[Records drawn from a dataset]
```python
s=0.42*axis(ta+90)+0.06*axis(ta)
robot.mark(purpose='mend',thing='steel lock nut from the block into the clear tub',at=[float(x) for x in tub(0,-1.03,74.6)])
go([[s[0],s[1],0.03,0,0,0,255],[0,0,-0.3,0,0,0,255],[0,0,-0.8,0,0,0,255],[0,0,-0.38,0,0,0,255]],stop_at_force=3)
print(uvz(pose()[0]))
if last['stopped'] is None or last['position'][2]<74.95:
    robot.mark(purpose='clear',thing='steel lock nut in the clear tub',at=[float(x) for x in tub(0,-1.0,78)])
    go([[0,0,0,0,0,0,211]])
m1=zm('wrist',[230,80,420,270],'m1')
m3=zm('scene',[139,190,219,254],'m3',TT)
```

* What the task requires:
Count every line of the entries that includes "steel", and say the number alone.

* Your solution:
2